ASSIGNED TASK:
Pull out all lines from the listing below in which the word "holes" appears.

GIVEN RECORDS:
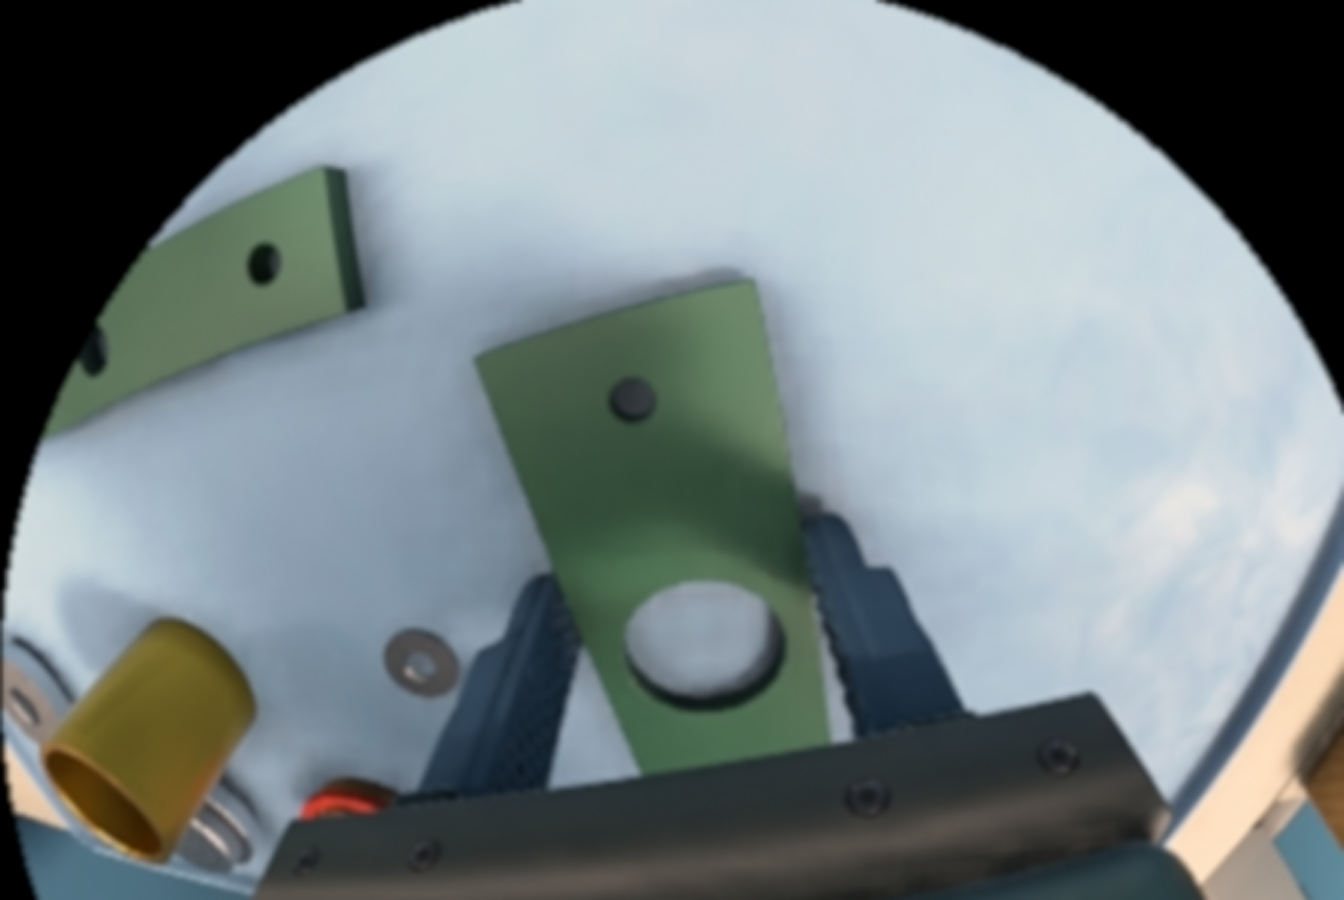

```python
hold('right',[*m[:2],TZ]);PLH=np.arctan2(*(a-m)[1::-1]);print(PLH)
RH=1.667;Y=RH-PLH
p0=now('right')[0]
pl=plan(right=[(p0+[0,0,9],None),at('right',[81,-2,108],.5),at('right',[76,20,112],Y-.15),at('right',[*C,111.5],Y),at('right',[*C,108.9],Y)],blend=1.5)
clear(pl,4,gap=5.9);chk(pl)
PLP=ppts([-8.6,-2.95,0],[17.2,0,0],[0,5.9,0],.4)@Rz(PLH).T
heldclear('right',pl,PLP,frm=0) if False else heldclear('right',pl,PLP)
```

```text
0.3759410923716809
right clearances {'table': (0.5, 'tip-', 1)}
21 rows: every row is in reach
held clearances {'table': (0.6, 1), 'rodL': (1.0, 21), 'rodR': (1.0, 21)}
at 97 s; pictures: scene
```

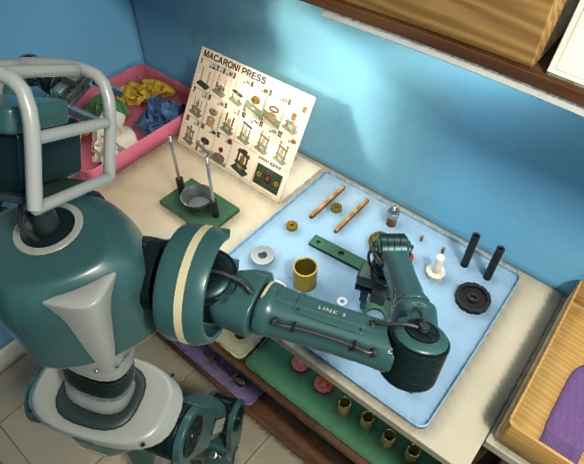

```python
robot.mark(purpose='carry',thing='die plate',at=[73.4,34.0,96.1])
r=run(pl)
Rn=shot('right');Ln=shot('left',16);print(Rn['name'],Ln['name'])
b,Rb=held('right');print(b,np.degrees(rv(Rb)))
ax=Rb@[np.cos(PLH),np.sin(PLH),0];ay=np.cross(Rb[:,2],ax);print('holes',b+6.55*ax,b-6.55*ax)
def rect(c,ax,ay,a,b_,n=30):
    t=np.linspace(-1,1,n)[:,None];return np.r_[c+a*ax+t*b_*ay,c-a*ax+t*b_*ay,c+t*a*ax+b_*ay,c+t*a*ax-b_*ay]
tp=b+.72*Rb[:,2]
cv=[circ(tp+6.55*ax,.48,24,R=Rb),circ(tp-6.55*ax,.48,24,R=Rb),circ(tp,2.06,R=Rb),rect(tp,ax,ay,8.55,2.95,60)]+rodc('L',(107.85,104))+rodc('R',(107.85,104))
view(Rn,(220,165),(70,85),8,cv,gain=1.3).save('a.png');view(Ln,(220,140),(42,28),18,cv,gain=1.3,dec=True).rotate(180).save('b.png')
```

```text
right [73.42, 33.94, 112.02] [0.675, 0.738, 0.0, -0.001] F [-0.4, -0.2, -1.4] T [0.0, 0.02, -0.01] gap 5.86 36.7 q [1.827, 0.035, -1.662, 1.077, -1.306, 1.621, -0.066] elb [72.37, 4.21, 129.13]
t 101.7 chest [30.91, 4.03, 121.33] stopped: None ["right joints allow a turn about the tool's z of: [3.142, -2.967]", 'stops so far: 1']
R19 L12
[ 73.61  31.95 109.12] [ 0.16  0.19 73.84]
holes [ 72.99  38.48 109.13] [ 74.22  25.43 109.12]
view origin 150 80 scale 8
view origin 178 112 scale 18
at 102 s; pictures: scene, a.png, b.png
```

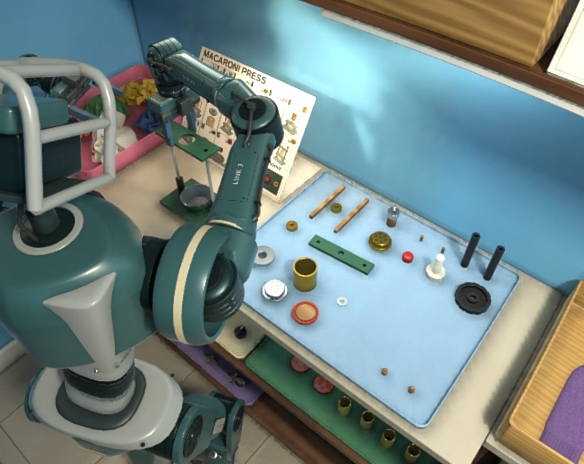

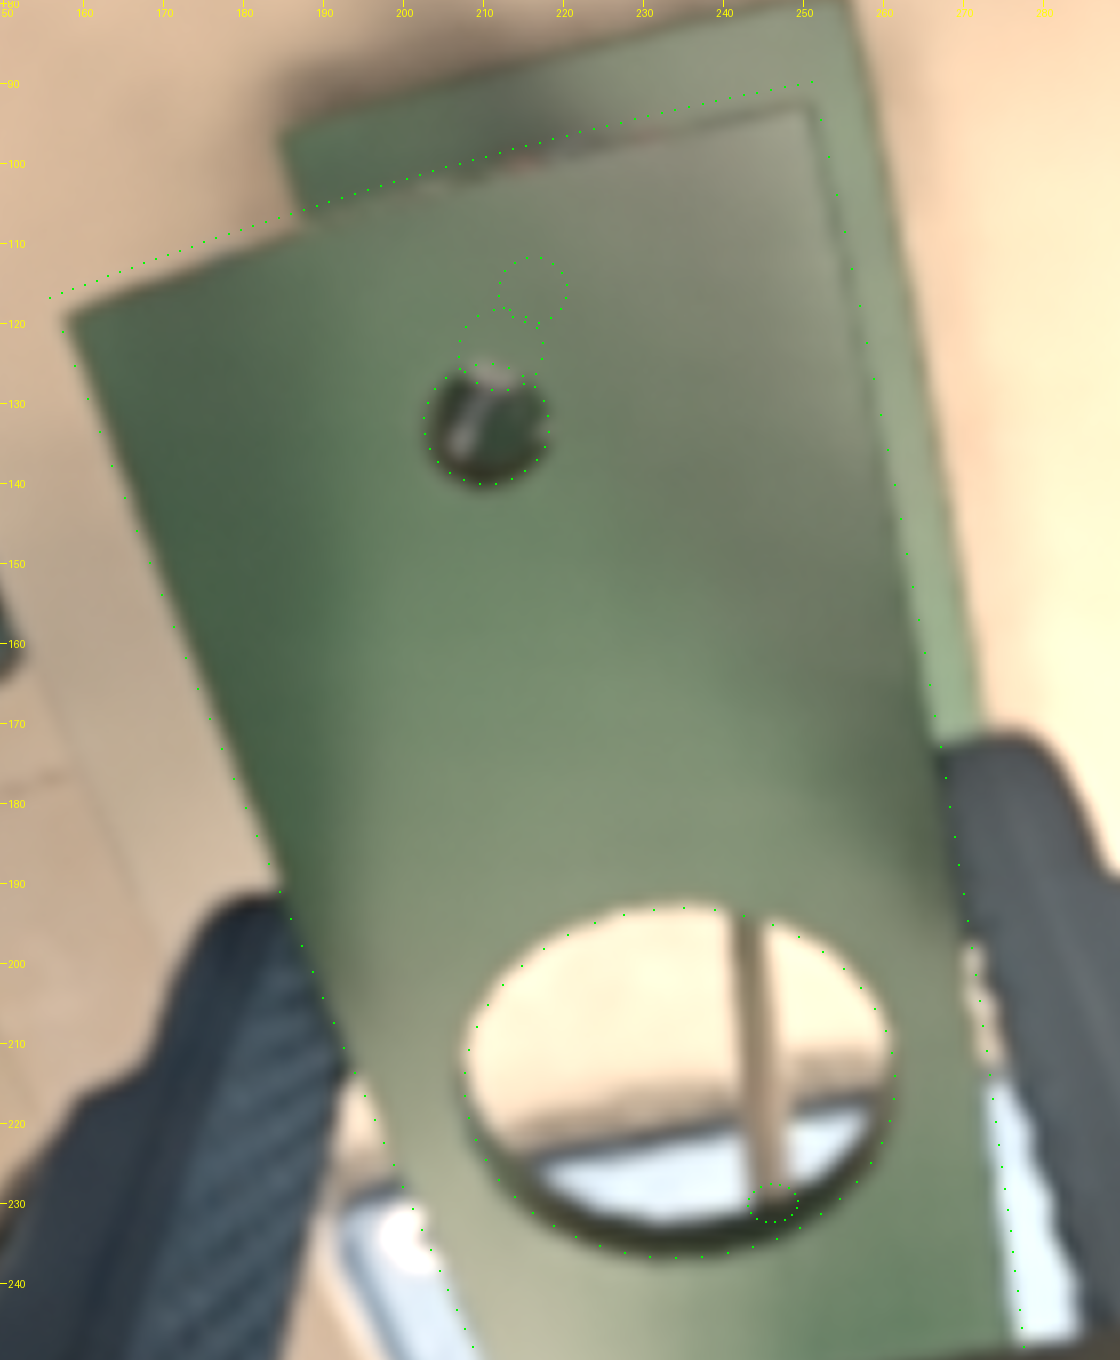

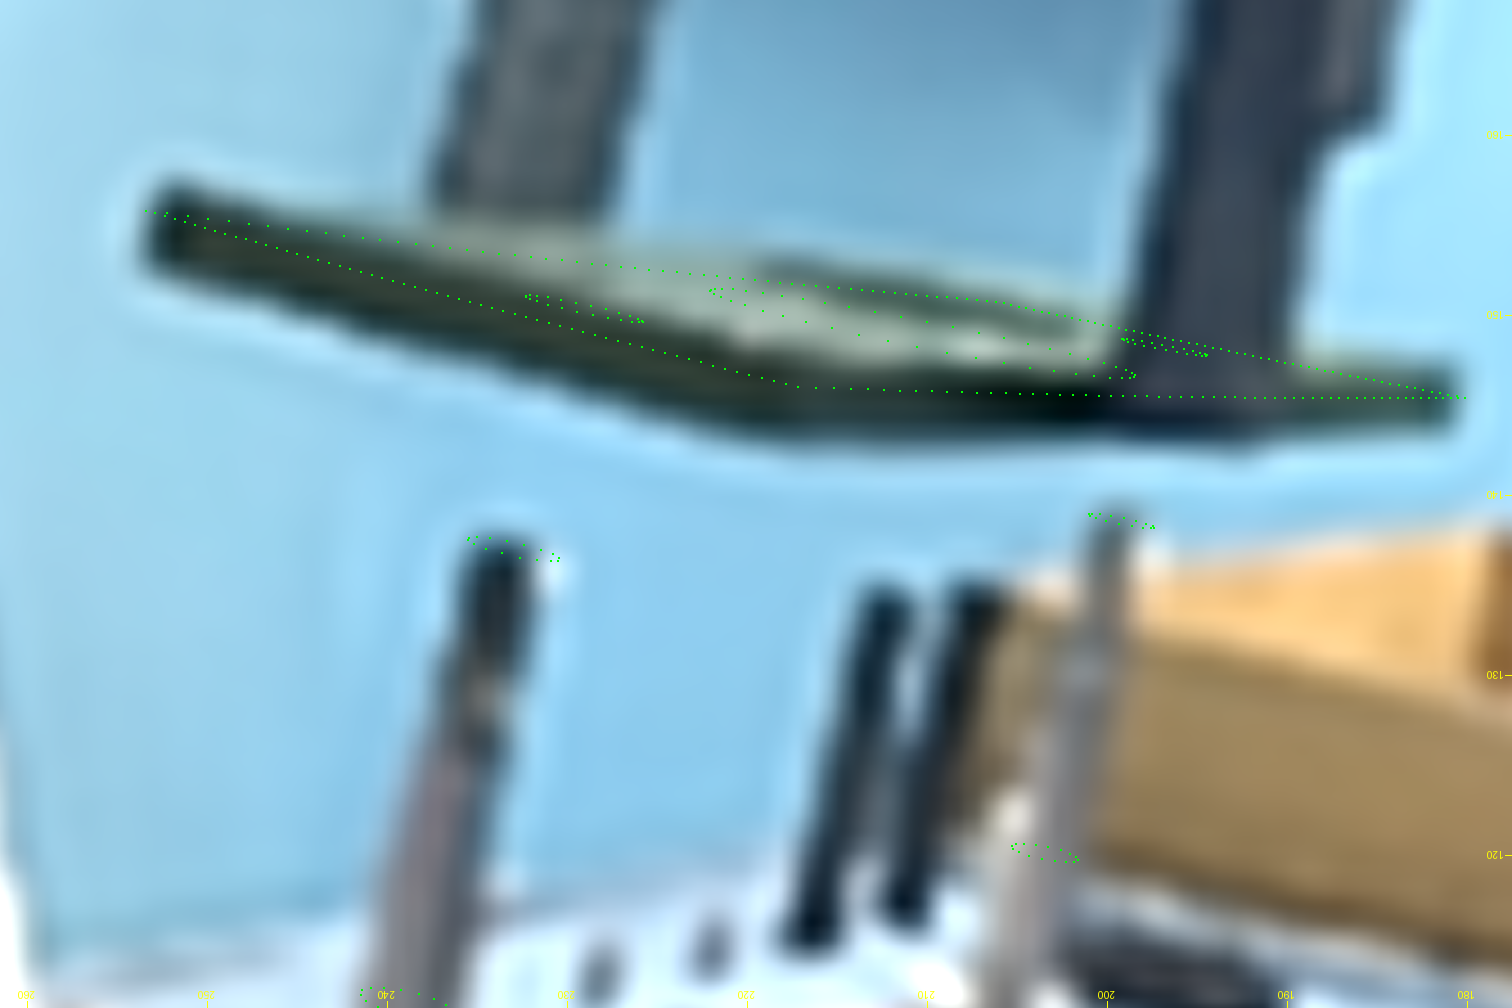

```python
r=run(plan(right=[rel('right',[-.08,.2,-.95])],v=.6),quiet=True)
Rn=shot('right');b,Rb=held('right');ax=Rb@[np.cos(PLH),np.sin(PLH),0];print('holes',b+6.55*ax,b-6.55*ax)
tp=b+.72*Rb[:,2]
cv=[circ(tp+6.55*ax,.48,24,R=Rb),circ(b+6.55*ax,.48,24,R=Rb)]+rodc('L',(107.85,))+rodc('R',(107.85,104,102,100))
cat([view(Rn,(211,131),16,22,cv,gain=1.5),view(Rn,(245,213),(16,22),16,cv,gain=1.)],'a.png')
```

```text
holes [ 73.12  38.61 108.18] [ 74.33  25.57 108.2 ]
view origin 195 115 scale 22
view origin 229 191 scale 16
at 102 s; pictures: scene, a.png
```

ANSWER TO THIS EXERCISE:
ax=Rb@[np.cos(PLH),np.sin(PLH),0];ay=np.cross(Rb[:,2],ax);print('holes',b+6.55*ax,b-6.55*ax)
holes [ 72.99  38.48 109.13] [ 74.22  25.43 109.12]
Rn=shot('right');b,Rb=held('right');ax=Rb@[np.cos(PLH),np.sin(PLH),0];print('holes',b+6.55*ax,b-6.55*ax)
holes [ 73.12  38.61 108.18] [ 74.33  25.57 108.2 ]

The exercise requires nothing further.